With Congress about to return for a final push before the midterm elections in November, one topic on everyone’s lips is so-called corporate inversions. The practice, where a large U.S. company buys a smaller foreign company in order to relocate to avoid paying U.S. corporate taxes, isn’t new, but it is growing. That it has become a problem again is another symptom of our out-of-date tax code.

In the late 1990s and early 2000s, companies relocated to Bermuda and the Cayman Islands, well-known tax havens. In response, Congress passed the American Jobs Creation Act of 2004, which denied tax benefits to the “new” company if it was still owned by 80 percent or more of the former stockholders. In recent years, this threshold and other limits set by Congress have been overtaken by a “second wave” of inversions. Forty-seven corporate inversions have occurred in the last 10 years, with others in the works.

But for all the sound and fury coming from lawmakers and the administration about these “unpatriotic” corporations, it should be no surprise that companies are trying to reduce their taxes. The U.S. tax code, as it is written now, is full of incentives based sometimes on politics and sometimes on policies. It contains loopholes and inefficiencies that create uncertainty, distort decision-making and undercut the ability of the government to collect revenue. Many corporations pay far below the 35 percent statutory corporate tax rate, so while lowering their overall rate of taxation may be one motive for moving abroad, it oversimplifies the phenomenon to assume it is the only motivation.

 

While U.S. companies pay U.S. tax on foreign earnings, the tax code allows these companies to defer payment of taxes on those earnings until they bring them back to the U.S. U.S. companies have accumulated an estimated $2 trillion in earnings that are indefinitely parked overseas. Some companies likely parked these funds overseas to wait for another repatriation holiday, which allows companies a one-off chance to bring these funds back to the U.S. at a deeply discounted rate.
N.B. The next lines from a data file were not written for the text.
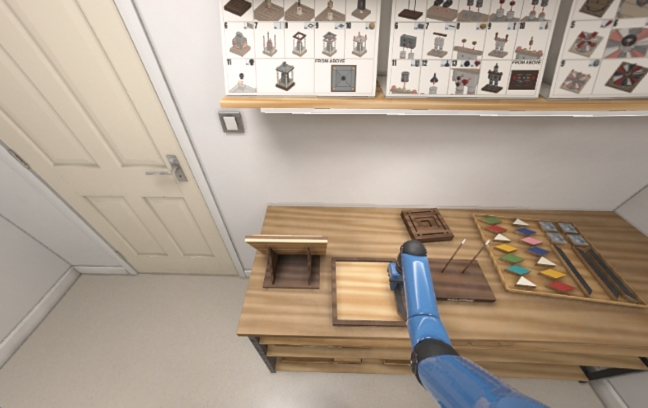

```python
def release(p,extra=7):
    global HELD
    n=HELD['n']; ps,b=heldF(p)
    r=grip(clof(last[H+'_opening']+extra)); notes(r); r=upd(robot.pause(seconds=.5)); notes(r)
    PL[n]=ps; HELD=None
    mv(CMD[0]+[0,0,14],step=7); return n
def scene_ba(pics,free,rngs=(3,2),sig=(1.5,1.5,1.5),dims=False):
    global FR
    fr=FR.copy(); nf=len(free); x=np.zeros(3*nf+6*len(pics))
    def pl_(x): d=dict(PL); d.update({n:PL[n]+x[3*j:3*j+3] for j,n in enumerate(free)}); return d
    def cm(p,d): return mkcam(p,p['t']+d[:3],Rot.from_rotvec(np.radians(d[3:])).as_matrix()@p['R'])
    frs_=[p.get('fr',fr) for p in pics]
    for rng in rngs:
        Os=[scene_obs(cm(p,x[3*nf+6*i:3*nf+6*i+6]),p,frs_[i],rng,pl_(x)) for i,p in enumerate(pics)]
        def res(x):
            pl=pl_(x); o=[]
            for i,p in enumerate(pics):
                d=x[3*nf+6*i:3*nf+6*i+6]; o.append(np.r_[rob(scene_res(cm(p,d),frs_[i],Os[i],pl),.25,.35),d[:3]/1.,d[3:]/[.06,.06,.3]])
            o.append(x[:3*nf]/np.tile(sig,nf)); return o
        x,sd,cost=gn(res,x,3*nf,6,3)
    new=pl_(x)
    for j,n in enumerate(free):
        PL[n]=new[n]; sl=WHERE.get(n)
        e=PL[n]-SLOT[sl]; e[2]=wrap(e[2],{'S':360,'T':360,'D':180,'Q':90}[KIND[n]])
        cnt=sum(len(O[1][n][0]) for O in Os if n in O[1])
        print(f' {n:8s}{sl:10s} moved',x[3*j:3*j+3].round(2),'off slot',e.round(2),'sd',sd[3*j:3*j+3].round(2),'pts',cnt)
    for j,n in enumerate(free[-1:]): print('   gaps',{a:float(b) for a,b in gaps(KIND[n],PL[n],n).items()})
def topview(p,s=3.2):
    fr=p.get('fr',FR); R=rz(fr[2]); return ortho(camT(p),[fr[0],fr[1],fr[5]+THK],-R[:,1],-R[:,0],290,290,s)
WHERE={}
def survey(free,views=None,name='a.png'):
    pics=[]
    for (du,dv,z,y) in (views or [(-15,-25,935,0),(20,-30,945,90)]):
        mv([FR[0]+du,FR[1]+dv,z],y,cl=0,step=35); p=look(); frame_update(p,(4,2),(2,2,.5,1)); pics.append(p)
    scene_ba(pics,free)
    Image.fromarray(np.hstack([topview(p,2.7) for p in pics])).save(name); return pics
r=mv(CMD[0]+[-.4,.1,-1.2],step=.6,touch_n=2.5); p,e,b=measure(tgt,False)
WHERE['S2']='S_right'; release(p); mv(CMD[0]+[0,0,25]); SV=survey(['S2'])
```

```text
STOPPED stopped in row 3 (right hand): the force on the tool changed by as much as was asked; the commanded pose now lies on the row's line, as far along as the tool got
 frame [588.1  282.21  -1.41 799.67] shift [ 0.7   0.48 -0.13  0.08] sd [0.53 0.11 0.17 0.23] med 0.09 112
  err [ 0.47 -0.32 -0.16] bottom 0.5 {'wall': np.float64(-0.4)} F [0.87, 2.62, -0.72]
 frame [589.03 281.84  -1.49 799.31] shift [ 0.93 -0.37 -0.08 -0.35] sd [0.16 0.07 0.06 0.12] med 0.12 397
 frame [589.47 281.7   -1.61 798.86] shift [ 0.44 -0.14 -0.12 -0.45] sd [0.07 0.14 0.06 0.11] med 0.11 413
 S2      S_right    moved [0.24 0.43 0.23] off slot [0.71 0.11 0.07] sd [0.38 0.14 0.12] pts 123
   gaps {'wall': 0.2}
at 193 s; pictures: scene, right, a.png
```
The last repatriation holiday in 2004 allowed foreign earnings to return to the U.S. and be taxed at a rate of 5.25 percent. 

But it has been 10 years since that last holiday, so for companies under pressure from shareholders to do something with this money, inverting to Ireland, for example, would allow them to pay out the cash in dividends or invest in U.S. assets without incurring those U.S. taxes. Win for shareholders, but a big loss for the U.S. Treasury.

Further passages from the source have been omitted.